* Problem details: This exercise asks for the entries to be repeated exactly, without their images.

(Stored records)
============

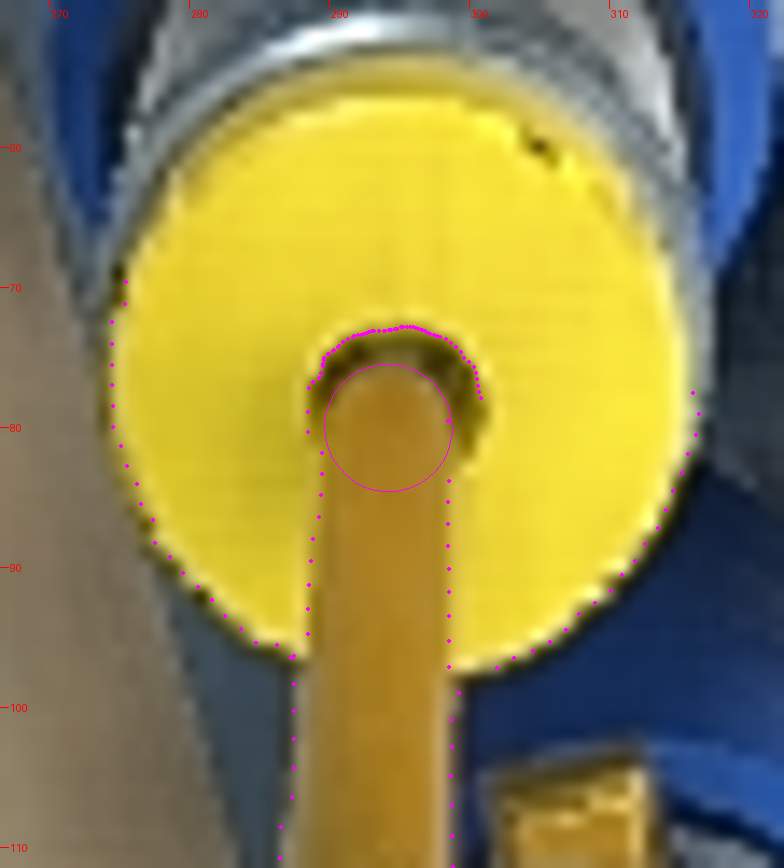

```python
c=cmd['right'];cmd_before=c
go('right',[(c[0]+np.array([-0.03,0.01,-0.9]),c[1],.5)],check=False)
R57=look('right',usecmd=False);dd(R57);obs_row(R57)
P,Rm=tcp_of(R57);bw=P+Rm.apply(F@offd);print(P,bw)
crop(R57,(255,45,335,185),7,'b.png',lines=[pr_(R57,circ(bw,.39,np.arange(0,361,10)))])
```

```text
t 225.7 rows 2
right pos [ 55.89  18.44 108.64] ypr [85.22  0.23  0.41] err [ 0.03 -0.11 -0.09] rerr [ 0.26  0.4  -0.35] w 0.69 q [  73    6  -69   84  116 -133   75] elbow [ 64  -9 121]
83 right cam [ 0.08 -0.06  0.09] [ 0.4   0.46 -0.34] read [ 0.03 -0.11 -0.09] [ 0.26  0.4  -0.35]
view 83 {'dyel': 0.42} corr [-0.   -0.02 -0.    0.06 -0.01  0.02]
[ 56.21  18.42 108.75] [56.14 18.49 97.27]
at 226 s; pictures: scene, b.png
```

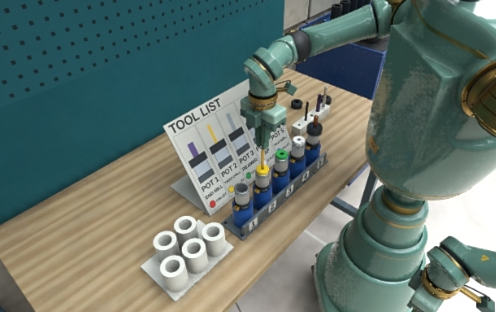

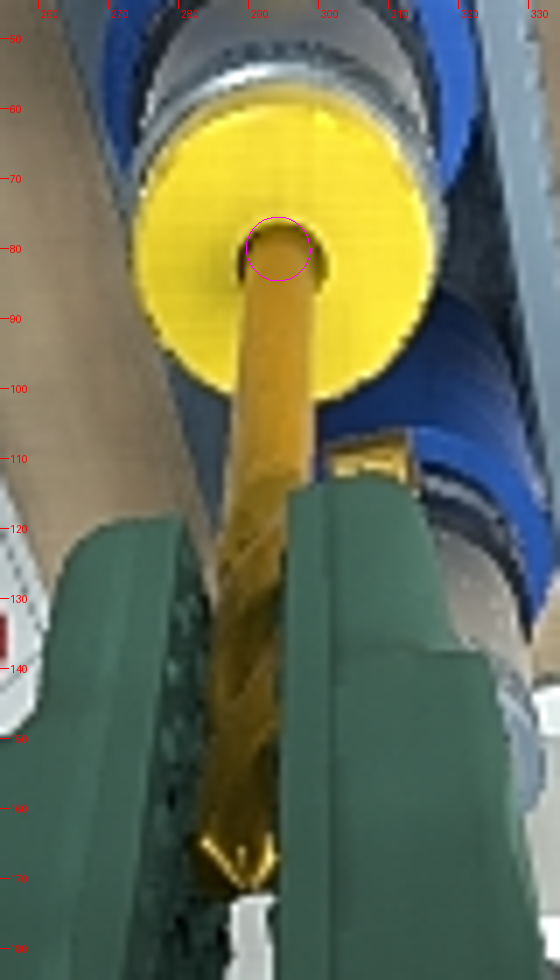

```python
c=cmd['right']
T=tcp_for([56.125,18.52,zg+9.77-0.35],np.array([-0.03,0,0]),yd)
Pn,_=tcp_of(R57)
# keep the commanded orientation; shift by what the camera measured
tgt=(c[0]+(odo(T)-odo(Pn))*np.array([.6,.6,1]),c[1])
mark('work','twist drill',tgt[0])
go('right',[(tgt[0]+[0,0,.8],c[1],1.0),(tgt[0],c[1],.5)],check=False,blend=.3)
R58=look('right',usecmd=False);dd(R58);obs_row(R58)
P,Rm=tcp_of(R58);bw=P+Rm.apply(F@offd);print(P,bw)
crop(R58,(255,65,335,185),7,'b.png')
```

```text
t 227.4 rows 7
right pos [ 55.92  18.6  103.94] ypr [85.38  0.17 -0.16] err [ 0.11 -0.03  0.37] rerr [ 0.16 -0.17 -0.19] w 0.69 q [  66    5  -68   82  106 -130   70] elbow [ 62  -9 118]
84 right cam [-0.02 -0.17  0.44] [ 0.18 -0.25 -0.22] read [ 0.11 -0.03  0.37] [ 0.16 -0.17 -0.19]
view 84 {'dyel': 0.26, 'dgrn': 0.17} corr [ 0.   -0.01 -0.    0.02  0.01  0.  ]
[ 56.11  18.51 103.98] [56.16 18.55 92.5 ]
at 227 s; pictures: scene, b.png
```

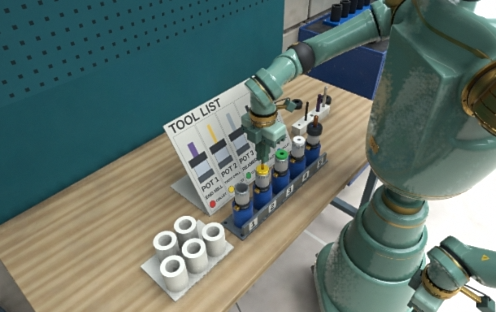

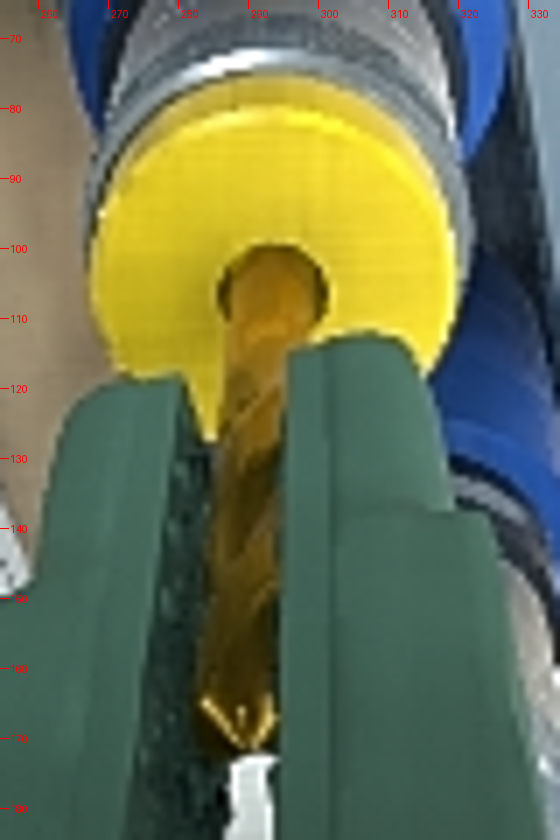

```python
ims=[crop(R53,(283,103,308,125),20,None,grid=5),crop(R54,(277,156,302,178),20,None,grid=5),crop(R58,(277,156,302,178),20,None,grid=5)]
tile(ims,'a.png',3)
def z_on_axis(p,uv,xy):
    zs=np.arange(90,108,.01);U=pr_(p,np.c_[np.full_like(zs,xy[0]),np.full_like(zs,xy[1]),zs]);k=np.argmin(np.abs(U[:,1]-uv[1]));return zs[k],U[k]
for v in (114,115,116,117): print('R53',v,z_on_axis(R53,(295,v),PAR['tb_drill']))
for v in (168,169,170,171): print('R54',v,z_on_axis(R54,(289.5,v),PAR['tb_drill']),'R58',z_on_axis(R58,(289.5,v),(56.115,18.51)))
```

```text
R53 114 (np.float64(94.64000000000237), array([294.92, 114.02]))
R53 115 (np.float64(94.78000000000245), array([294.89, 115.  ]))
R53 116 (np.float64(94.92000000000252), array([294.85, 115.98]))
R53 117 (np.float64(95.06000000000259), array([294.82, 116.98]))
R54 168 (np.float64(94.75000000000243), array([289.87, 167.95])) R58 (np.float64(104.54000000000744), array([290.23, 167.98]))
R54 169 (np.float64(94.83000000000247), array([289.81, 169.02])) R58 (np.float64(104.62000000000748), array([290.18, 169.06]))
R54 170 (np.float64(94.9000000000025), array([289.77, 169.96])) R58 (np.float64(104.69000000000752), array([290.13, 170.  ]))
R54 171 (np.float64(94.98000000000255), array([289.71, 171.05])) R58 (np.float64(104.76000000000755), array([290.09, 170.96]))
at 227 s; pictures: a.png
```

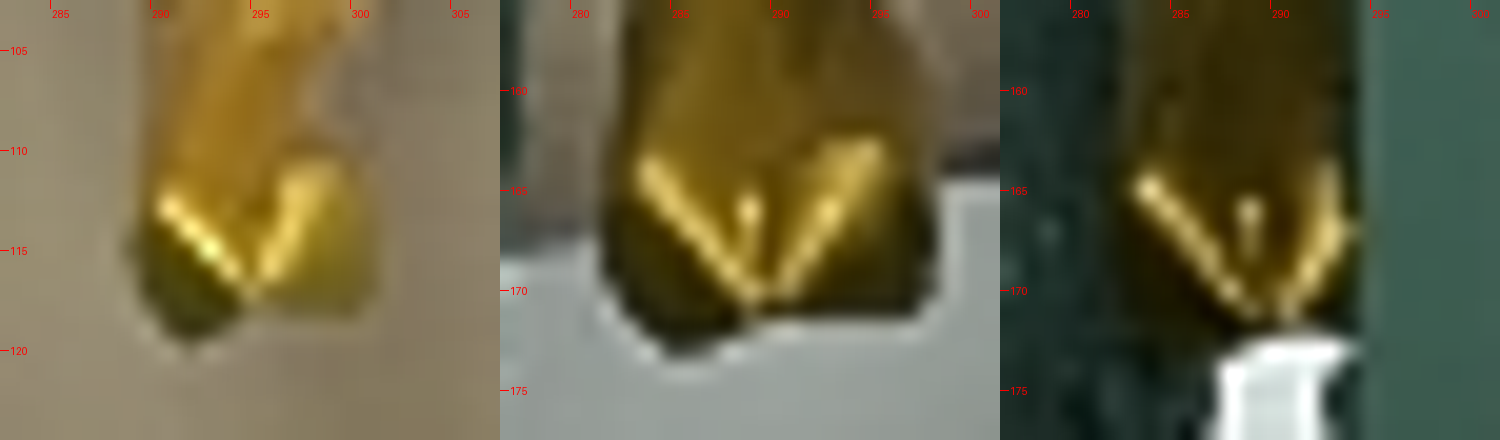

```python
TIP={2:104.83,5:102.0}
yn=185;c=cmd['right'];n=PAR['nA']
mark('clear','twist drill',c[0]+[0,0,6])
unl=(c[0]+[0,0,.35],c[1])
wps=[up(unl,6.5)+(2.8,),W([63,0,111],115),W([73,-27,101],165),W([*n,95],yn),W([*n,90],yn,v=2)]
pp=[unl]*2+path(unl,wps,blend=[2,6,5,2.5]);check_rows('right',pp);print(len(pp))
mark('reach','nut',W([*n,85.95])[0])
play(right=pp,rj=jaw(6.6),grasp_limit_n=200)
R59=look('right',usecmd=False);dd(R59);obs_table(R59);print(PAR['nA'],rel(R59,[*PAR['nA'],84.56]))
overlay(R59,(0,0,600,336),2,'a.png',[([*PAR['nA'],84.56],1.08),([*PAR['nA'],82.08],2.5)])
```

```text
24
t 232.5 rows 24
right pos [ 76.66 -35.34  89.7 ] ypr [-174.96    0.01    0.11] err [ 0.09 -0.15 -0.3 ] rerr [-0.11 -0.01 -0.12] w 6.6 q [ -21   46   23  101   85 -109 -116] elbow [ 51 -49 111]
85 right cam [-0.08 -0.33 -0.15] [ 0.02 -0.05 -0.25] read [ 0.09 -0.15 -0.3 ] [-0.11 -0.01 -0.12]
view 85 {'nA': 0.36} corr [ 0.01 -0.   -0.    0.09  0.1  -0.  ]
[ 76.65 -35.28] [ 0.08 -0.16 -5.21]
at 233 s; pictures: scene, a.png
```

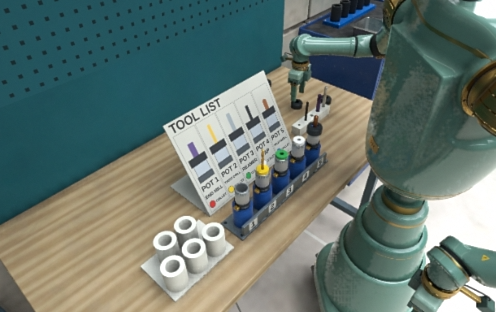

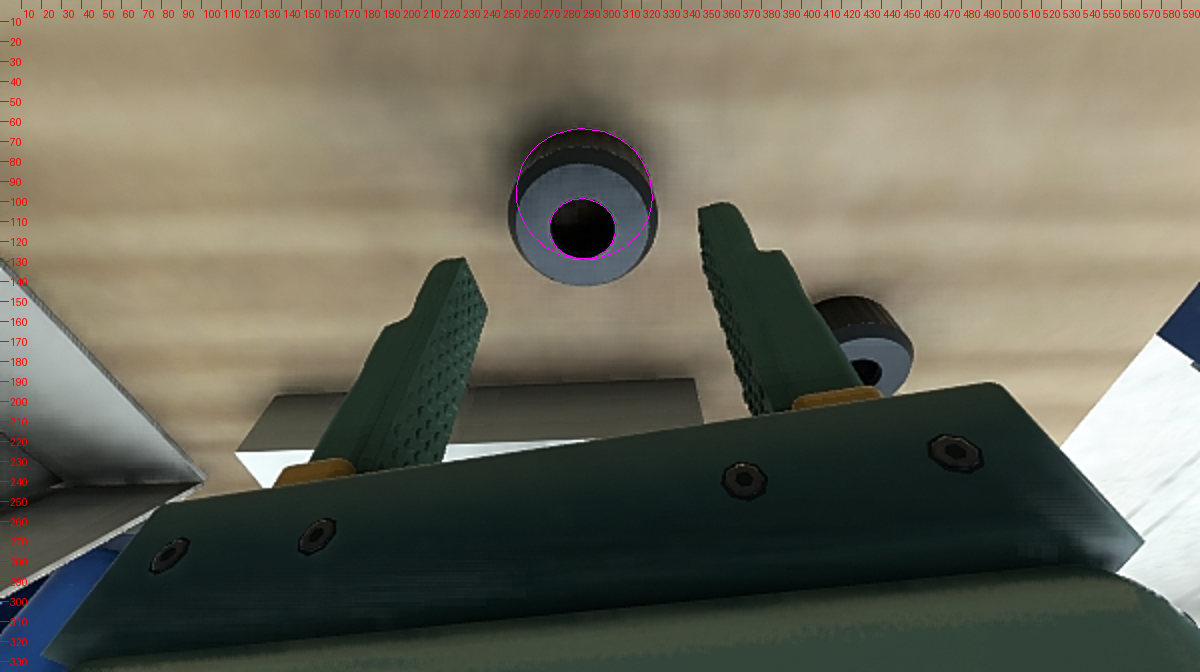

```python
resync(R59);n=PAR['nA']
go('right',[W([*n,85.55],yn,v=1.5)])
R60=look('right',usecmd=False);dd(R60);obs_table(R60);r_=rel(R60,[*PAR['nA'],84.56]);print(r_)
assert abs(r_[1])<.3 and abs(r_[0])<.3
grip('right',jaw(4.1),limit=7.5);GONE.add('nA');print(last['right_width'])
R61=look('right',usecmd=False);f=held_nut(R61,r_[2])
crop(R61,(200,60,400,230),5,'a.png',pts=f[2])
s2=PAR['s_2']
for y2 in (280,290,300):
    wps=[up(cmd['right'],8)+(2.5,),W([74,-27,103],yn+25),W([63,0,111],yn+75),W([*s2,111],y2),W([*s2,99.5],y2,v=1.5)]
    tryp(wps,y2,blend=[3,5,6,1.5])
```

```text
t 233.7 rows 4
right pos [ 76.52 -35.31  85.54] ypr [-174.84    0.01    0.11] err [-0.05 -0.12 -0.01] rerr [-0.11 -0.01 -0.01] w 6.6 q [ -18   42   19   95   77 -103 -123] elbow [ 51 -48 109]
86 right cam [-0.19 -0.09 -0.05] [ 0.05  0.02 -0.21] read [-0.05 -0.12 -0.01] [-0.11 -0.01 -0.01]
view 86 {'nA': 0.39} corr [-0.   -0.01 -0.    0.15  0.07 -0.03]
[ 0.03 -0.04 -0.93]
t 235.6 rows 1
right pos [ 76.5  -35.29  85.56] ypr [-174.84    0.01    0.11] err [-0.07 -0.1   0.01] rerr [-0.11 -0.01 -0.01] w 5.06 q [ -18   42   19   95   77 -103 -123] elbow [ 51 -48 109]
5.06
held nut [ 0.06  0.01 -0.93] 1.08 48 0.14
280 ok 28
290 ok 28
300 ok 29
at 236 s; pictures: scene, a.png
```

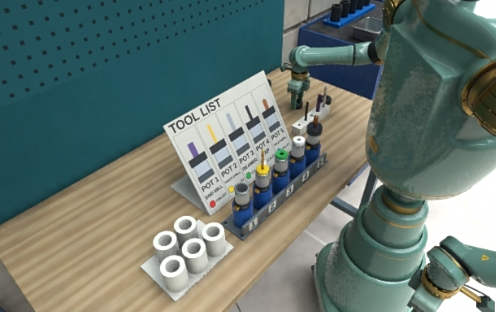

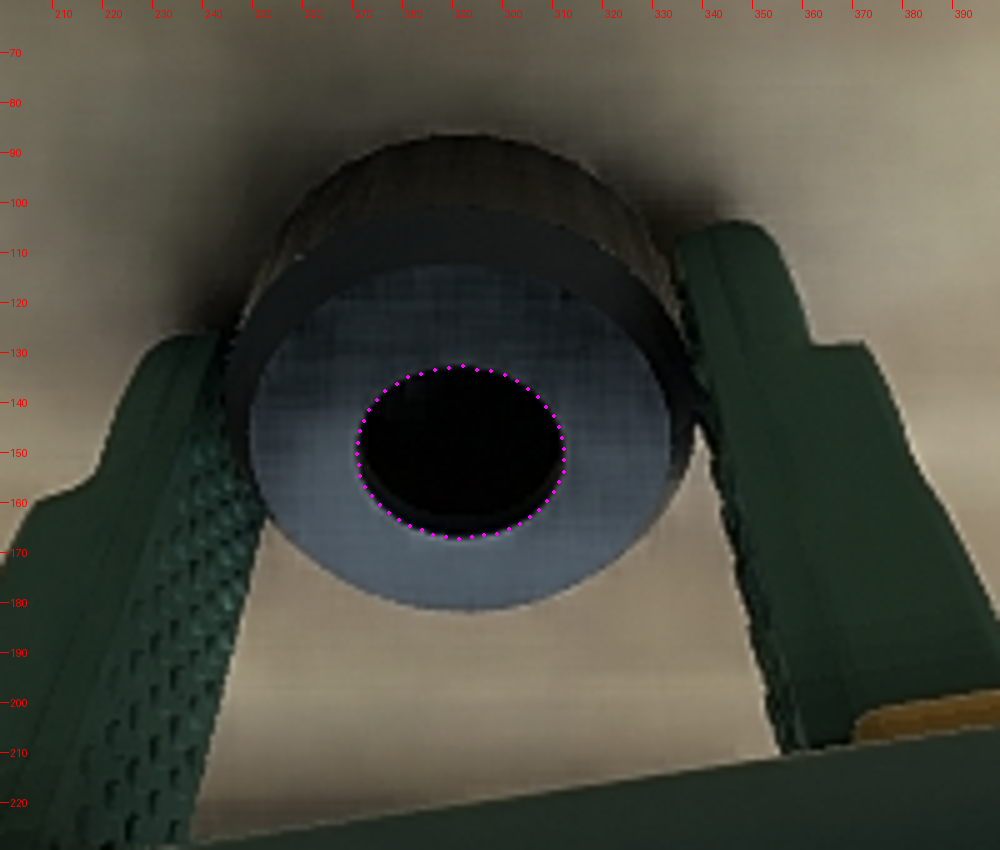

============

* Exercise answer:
```python
c=cmd['right'];cmd_before=c
go('right',[(c[0]+np.array([-0.03,0.01,-0.9]),c[1],.5)],check=False)
R57=look('right',usecmd=False);dd(R57);obs_row(R57)
P,Rm=tcp_of(R57);bw=P+Rm.apply(F@offd);print(P,bw)
crop(R57,(255,45,335,185),7,'b.png',lines=[pr_(R57,circ(bw,.39,np.arange(0,361,10)))])
```

```text
t 225.7 rows 2
right pos [ 55.89  18.44 108.64] ypr [85.22  0.23  0.41] err [ 0.03 -0.11 -0.09] rerr [ 0.26  0.4  -0.35] w 0.69 q [  73    6  -69   84  116 -133   75] elbow [ 64  -9 121]
83 right cam [ 0.08 -0.06  0.09] [ 0.4   0.46 -0.34] read [ 0.03 -0.11 -0.09] [ 0.26  0.4  -0.35]
view 83 {'dyel': 0.42} corr [-0.   -0.02 -0.    0.06 -0.01  0.02]
[ 56.21  18.42 108.75] [56.14 18.49 97.27]
at 226 s; pictures: scene, b.png
```



```python
c=cmd['right']
T=tcp_for([56.125,18.52,zg+9.77-0.35],np.array([-0.03,0,0]),yd)
Pn,_=tcp_of(R57)
# keep the commanded orientation; shift by what the camera measured
tgt=(c[0]+(odo(T)-odo(Pn))*np.array([.6,.6,1]),c[1])
mark('work','twist drill',tgt[0])
go('right',[(tgt[0]+[0,0,.8],c[1],1.0),(tgt[0],c[1],.5)],check=False,blend=.3)
R58=look('right',usecmd=False);dd(R58);obs_row(R58)
P,Rm=tcp_of(R58);bw=P+Rm.apply(F@offd);print(P,bw)
crop(R58,(255,65,335,185),7,'b.png')
```

```text
t 227.4 rows 7
right pos [ 55.92  18.6  103.94] ypr [85.38  0.17 -0.16] err [ 0.11 -0.03  0.37] rerr [ 0.16 -0.17 -0.19] w 0.69 q [  66    5  -68   82  106 -130   70] elbow [ 62  -9 118]
84 right cam [-0.02 -0.17  0.44] [ 0.18 -0.25 -0.22] read [ 0.11 -0.03  0.37] [ 0.16 -0.17 -0.19]
view 84 {'dyel': 0.26, 'dgrn': 0.17} corr [ 0.   -0.01 -0.    0.02  0.01  0.  ]
[ 56.11  18.51 103.98] [56.16 18.55 92.5 ]
at 227 s; pictures: scene, b.png
```



```python
ims=[crop(R53,(283,103,308,125),20,None,grid=5),crop(R54,(277,156,302,178),20,None,grid=5),crop(R58,(277,156,302,178),20,None,grid=5)]
tile(ims,'a.png',3)
def z_on_axis(p,uv,xy):
    zs=np.arange(90,108,.01);U=pr_(p,np.c_[np.full_like(zs,xy[0]),np.full_like(zs,xy[1]),zs]);k=np.argmin(np.abs(U[:,1]-uv[1]));return zs[k],U[k]
for v in (114,115,116,117): print('R53',v,z_on_axis(R53,(295,v),PAR['tb_drill']))
for v in (168,169,170,171): print('R54',v,z_on_axis(R54,(289.5,v),PAR['tb_drill']),'R58',z_on_axis(R58,(289.5,v),(56.115,18.51)))
```

```text
R53 114 (np.float64(94.64000000000237), array([294.92, 114.02]))
R53 115 (np.float64(94.78000000000245), array([294.89, 115.  ]))
R53 116 (np.float64(94.92000000000252), array([294.85, 115.98]))
R53 117 (np.float64(95.06000000000259), array([294.82, 116.98]))
R54 168 (np.float64(94.75000000000243), array([289.87, 167.95])) R58 (np.float64(104.54000000000744), array([290.23, 167.98]))
R54 169 (np.float64(94.83000000000247), array([289.81, 169.02])) R58 (np.float64(104.62000000000748), array([290.18, 169.06]))
R54 170 (np.float64(94.9000000000025), array([289.77, 169.96])) R58 (np.float64(104.69000000000752), array([290.13, 170.  ]))
R54 171 (np.float64(94.98000000000255), array([289.71, 171.05])) R58 (np.float64(104.76000000000755), array([290.09, 170.96]))
at 227 s; pictures: a.png
```


```python
TIP={2:104.83,5:102.0}
yn=185;c=cmd['right'];n=PAR['nA']
mark('clear','twist drill',c[0]+[0,0,6])
unl=(c[0]+[0,0,.35],c[1])
wps=[up(unl,6.5)+(2.8,),W([63,0,111],115),W([73,-27,101],165),W([*n,95],yn),W([*n,90],yn,v=2)]
pp=[unl]*2+path(unl,wps,blend=[2,6,5,2.5]);check_rows('right',pp);print(len(pp))
mark('reach','nut',W([*n,85.95])[0])
play(right=pp,rj=jaw(6.6),grasp_limit_n=200)
R59=look('right',usecmd=False);dd(R59);obs_table(R59);print(PAR['nA'],rel(R59,[*PAR['nA'],84.56]))
overlay(R59,(0,0,600,336),2,'a.png',[([*PAR['nA'],84.56],1.08),([*PAR['nA'],82.08],2.5)])
```

```text
24
t 232.5 rows 24
right pos [ 76.66 -35.34  89.7 ] ypr [-174.96    0.01    0.11] err [ 0.09 -0.15 -0.3 ] rerr [-0.11 -0.01 -0.12] w 6.6 q [ -21   46   23  101   85 -109 -116] elbow [ 51 -49 111]
85 right cam [-0.08 -0.33 -0.15] [ 0.02 -0.05 -0.25] read [ 0.09 -0.15 -0.3 ] [-0.11 -0.01 -0.12]
view 85 {'nA': 0.36} corr [ 0.01 -0.   -0.    0.09  0.1  -0.  ]
[ 76.65 -35.28] [ 0.08 -0.16 -5.21]
at 233 s; pictures: scene, a.png
```



```python
resync(R59);n=PAR['nA']
go('right',[W([*n,85.55],yn,v=1.5)])
R60=look('right',usecmd=False);dd(R60);obs_table(R60);r_=rel(R60,[*PAR['nA'],84.56]);print(r_)
assert abs(r_[1])<.3 and abs(r_[0])<.3
grip('right',jaw(4.1),limit=7.5);GONE.add('nA');print(last['right_width'])
R61=look('right',usecmd=False);f=held_nut(R61,r_[2])
crop(R61,(200,60,400,230),5,'a.png',pts=f[2])
s2=PAR['s_2']
for y2 in (280,290,300):
    wps=[up(cmd['right'],8)+(2.5,),W([74,-27,103],yn+25),W([63,0,111],yn+75),W([*s2,111],y2),W([*s2,99.5],y2,v=1.5)]
    tryp(wps,y2,blend=[3,5,6,1.5])
```

```text
t 233.7 rows 4
right pos [ 76.52 -35.31  85.54] ypr [-174.84    0.01    0.11] err [-0.05 -0.12 -0.01] rerr [-0.11 -0.01 -0.01] w 6.6 q [ -18   42   19   95   77 -103 -123] elbow [ 51 -48 109]
86 right cam [-0.19 -0.09 -0.05] [ 0.05  0.02 -0.21] read [-0.05 -0.12 -0.01] [-0.11 -0.01 -0.01]
view 86 {'nA': 0.39} corr [-0.   -0.01 -0.    0.15  0.07 -0.03]
[ 0.03 -0.04 -0.93]
t 235.6 rows 1
right pos [ 76.5  -35.29  85.56] ypr [-174.84    0.01    0.11] err [-0.07 -0.1   0.01] rerr [-0.11 -0.01 -0.01] w 5.06 q [ -18   42   19   95   77 -103 -123] elbow [ 51 -48 109]
5.06
held nut [ 0.06  0.01 -0.93] 1.08 48 0.14
280 ok 28
290 ok 28
300 ok 29
at 236 s; pictures: scene, a.png
```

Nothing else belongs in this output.